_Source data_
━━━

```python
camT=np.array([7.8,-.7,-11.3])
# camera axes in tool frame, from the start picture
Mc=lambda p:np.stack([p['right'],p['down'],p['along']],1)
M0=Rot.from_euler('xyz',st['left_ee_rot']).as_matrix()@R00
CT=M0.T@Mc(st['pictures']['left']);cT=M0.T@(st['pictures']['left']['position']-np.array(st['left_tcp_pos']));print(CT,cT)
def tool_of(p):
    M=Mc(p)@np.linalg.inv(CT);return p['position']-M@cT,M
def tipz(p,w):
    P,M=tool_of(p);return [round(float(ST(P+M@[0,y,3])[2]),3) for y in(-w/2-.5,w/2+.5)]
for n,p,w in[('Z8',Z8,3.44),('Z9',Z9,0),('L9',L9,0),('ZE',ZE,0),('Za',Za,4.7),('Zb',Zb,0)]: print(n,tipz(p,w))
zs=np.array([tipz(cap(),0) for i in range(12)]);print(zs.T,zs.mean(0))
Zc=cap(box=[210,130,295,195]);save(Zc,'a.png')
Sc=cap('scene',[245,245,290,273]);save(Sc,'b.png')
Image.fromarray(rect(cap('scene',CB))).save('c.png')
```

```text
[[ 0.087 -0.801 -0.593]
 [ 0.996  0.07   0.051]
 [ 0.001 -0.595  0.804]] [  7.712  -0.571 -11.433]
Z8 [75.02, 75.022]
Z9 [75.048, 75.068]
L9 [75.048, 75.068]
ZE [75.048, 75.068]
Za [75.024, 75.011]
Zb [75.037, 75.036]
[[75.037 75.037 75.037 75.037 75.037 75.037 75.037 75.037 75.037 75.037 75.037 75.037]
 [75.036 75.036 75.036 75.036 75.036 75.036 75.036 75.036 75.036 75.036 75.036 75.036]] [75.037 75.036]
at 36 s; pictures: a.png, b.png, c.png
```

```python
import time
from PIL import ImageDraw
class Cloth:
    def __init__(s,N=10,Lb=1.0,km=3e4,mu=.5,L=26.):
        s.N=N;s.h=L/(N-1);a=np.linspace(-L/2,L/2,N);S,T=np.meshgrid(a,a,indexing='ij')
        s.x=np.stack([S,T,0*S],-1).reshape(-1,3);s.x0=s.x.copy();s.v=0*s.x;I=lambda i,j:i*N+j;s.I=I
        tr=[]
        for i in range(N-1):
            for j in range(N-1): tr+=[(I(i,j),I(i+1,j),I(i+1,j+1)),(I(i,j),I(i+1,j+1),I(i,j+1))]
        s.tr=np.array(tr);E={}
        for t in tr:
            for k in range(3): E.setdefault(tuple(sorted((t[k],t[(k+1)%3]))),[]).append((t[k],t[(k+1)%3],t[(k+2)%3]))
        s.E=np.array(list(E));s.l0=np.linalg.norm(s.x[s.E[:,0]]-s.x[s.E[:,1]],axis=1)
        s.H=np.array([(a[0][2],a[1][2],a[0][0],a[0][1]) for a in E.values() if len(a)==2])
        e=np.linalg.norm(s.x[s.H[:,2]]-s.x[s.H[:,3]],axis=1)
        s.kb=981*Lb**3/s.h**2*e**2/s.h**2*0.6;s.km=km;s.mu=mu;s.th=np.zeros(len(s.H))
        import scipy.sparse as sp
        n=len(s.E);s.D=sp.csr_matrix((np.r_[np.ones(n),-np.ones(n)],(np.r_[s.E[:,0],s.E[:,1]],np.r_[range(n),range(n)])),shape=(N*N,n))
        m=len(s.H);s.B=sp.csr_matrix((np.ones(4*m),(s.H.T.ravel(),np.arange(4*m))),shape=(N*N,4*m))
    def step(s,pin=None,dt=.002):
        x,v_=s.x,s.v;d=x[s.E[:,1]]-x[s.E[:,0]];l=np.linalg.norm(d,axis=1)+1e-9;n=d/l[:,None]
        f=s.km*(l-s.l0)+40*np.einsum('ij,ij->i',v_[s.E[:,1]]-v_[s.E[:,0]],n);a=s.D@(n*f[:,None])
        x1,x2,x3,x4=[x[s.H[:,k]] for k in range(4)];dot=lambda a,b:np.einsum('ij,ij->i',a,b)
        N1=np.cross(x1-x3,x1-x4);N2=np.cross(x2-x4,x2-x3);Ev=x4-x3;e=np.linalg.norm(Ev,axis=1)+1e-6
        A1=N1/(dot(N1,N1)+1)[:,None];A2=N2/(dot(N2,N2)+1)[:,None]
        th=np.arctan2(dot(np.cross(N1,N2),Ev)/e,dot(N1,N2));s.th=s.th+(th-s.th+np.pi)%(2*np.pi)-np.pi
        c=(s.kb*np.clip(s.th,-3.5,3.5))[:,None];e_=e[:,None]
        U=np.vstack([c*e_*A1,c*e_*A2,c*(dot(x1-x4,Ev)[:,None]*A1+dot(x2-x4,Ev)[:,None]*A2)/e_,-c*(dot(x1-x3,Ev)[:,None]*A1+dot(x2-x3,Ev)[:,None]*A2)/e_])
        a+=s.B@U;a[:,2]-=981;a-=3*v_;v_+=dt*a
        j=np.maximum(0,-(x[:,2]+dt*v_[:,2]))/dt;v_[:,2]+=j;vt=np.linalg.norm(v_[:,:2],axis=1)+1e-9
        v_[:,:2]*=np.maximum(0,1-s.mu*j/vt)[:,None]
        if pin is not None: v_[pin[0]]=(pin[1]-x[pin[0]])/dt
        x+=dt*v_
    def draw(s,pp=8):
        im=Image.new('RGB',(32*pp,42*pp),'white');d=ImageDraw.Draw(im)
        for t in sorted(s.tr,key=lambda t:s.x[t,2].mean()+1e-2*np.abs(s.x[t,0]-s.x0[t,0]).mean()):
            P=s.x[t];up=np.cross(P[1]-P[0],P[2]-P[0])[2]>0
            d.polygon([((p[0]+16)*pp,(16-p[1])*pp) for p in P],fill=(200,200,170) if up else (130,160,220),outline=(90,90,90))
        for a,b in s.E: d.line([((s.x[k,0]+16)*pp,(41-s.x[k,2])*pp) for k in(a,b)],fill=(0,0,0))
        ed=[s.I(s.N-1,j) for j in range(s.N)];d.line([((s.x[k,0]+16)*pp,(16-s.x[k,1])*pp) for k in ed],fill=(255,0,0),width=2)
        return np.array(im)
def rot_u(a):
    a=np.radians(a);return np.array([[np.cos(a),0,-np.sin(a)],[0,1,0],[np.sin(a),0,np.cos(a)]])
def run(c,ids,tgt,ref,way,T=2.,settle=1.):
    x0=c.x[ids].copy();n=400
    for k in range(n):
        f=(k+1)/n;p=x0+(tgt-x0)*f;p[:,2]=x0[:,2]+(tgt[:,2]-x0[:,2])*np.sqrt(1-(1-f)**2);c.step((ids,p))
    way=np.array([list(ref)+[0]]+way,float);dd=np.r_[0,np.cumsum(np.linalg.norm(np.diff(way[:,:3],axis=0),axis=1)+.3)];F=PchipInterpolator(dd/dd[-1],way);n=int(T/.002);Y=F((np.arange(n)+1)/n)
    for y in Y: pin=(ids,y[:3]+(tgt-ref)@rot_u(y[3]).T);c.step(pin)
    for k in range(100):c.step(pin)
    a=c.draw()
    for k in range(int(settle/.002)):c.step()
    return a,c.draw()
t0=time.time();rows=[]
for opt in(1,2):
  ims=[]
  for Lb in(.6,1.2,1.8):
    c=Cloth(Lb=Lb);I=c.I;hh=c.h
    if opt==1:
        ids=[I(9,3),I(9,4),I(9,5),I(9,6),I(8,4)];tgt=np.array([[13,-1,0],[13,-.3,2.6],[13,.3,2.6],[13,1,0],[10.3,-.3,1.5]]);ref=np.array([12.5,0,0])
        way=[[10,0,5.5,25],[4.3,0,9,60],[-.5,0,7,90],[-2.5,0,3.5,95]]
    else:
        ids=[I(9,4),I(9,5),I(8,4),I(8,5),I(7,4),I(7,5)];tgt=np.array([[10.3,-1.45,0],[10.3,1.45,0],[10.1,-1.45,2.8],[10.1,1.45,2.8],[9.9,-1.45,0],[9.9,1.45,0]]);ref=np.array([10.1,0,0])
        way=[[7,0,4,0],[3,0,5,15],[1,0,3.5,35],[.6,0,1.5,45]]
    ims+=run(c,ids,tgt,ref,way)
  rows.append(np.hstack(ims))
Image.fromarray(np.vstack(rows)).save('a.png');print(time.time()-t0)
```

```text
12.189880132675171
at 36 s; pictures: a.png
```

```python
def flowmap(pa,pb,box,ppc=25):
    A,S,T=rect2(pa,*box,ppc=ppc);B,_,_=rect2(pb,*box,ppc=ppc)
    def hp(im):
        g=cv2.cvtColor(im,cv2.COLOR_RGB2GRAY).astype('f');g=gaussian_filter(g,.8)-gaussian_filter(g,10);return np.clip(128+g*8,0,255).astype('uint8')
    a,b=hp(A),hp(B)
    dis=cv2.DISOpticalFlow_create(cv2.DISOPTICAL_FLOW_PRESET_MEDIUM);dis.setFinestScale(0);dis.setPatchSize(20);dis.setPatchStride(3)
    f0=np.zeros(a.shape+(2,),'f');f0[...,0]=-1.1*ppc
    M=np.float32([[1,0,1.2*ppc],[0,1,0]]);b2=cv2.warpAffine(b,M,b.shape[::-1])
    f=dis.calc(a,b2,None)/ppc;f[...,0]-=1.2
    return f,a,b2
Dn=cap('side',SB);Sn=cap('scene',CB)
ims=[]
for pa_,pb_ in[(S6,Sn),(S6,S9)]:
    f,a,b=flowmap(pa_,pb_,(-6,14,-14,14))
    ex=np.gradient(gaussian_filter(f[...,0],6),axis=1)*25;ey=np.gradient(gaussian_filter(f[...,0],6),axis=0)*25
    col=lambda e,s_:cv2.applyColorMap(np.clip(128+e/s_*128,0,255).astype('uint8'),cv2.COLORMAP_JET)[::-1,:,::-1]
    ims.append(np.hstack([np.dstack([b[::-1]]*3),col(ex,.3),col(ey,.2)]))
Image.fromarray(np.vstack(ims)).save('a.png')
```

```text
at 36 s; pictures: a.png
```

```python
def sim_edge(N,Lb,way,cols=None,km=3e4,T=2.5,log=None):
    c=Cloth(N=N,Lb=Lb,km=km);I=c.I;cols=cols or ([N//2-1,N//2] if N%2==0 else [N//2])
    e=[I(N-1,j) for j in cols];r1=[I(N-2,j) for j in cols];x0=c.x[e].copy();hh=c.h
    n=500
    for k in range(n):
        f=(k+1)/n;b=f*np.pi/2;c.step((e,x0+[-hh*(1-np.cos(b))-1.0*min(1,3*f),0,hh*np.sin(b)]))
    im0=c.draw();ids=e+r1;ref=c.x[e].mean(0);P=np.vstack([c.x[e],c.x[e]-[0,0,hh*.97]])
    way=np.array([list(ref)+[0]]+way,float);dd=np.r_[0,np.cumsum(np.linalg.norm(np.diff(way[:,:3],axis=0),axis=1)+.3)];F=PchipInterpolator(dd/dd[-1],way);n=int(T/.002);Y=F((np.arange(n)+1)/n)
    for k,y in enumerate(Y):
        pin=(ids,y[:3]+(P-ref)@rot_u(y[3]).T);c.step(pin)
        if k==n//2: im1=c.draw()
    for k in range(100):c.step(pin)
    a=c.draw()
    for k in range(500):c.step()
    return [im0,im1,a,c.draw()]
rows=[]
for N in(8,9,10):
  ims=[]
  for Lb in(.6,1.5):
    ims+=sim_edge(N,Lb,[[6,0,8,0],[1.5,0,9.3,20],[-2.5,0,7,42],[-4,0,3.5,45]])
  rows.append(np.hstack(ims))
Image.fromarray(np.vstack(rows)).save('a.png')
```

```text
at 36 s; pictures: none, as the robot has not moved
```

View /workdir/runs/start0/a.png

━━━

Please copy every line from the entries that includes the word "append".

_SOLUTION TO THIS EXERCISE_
            for k in range(3): E.setdefault(tuple(sorted((t[k],t[(k+1)%3]))),[]).append((t[k],t[(k+1)%3],t[(k+2)%3]))
  rows.append(np.hstack(ims))
    ims.append(np.hstack([np.dstack([b[::-1]]*3),col(ex,.3),col(ey,.2)]))
  rows.append(np.hstack(ims))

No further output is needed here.